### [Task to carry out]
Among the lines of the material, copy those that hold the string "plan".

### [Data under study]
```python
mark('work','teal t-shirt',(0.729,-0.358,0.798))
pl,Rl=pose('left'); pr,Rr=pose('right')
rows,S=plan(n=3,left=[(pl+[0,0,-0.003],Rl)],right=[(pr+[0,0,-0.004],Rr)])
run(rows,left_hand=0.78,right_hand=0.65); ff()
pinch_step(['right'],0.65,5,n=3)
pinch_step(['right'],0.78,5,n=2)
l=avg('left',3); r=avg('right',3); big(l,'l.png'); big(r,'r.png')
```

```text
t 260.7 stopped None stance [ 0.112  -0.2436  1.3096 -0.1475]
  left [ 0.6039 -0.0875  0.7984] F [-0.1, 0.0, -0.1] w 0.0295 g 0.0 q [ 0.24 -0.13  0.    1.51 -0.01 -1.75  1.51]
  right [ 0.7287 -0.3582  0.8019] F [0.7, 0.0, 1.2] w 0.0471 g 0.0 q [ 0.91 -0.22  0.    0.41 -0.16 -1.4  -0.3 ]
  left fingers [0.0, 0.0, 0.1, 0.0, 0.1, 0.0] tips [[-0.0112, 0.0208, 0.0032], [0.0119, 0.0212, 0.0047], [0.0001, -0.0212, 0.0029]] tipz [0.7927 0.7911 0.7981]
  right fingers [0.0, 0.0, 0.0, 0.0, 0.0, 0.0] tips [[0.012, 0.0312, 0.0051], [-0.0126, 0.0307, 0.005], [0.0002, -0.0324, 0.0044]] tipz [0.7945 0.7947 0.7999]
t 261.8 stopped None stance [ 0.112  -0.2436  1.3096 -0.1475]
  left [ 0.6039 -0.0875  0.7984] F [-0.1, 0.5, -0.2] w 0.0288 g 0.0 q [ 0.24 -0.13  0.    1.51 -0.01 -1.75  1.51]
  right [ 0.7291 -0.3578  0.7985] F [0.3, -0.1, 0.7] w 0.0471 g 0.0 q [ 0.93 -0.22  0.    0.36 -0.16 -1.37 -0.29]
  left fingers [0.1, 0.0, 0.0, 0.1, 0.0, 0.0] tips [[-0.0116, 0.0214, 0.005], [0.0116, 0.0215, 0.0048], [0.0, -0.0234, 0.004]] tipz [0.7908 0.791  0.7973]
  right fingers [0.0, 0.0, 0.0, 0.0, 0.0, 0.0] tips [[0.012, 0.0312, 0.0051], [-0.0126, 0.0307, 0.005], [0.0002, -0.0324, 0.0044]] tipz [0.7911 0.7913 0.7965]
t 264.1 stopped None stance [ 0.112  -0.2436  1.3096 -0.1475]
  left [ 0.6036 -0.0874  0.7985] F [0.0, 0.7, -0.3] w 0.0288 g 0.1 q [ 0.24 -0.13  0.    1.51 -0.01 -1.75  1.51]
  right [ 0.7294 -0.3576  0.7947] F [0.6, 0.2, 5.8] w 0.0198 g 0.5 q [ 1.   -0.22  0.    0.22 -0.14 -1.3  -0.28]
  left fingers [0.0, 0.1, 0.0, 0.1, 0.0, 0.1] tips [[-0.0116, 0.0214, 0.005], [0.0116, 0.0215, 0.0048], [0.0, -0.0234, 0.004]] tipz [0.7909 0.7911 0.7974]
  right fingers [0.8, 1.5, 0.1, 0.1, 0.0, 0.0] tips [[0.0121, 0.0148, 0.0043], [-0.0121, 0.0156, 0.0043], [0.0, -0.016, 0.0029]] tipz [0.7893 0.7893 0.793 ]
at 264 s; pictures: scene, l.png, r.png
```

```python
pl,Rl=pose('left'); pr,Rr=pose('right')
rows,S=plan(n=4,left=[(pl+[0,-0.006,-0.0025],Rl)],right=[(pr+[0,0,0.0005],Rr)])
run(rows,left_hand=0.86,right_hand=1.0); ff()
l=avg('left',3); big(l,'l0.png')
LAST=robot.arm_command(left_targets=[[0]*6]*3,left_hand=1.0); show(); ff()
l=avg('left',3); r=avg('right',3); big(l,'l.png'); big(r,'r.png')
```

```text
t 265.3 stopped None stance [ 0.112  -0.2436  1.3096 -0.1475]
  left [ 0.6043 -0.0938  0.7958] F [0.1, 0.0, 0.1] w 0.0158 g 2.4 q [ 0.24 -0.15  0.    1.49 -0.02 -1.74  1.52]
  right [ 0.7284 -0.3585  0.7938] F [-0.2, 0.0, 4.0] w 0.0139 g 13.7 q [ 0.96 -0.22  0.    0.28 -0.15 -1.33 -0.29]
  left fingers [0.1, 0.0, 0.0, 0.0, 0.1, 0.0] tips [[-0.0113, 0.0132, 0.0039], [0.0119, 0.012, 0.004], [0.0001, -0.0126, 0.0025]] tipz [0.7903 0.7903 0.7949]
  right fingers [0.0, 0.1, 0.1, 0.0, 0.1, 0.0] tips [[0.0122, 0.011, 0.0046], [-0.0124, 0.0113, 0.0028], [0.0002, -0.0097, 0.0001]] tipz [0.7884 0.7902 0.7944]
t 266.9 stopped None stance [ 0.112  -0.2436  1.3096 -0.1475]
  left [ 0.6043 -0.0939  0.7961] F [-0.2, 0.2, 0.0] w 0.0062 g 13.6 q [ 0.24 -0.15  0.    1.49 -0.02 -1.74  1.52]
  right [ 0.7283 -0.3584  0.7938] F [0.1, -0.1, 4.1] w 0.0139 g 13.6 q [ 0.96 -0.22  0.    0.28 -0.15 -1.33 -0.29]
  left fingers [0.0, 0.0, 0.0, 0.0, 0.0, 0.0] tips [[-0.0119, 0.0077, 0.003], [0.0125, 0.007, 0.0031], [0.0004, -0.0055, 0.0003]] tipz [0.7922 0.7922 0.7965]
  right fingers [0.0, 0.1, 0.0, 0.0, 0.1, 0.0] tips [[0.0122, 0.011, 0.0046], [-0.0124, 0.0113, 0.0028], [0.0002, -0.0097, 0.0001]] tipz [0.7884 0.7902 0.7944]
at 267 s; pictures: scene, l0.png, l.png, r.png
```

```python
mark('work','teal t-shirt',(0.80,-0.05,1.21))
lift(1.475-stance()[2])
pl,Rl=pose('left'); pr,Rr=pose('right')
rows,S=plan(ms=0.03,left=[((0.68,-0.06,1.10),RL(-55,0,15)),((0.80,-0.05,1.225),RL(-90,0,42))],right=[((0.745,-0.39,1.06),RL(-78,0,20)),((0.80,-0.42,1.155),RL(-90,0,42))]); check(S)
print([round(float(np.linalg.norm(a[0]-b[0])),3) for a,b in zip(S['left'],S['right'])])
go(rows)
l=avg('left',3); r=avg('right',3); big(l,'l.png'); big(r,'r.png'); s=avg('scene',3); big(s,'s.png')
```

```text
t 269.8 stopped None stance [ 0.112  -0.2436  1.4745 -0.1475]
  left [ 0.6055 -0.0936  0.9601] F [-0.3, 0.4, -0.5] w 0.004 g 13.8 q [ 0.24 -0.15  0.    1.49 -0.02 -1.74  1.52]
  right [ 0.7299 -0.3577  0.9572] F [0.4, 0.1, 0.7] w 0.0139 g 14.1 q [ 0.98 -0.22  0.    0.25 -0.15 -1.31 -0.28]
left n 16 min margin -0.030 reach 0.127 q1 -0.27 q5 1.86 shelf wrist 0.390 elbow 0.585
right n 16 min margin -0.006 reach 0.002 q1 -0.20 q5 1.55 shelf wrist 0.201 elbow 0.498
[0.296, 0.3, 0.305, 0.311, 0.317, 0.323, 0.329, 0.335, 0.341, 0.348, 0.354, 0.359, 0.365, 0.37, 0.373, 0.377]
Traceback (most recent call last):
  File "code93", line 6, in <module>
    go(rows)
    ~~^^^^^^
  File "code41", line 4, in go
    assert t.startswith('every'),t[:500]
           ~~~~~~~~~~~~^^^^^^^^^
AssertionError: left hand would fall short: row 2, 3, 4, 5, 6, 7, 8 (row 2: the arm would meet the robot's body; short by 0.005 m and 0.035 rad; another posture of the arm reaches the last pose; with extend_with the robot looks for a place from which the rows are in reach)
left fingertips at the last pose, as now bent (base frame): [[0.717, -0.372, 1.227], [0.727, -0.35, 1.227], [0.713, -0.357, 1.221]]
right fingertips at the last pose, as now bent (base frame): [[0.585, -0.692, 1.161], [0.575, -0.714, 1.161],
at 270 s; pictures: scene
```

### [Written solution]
rows,S=plan(n=3,left=[(pl+[0,0,-0.003],Rl)],right=[(pr+[0,0,-0.004],Rr)])
rows,S=plan(n=4,left=[(pl+[0,-0.006,-0.0025],Rl)],right=[(pr+[0,0,0.0005],Rr)])
rows,S=plan(ms=0.03,left=[((0.68,-0.06,1.10),RL(-55,0,15)),((0.80,-0.05,1.225),RL(-90,0,42))],right=[((0.745,-0.39,1.06),RL(-78,0,20)),((0.80,-0.42,1.155),RL(-90,0,42))]); check(S)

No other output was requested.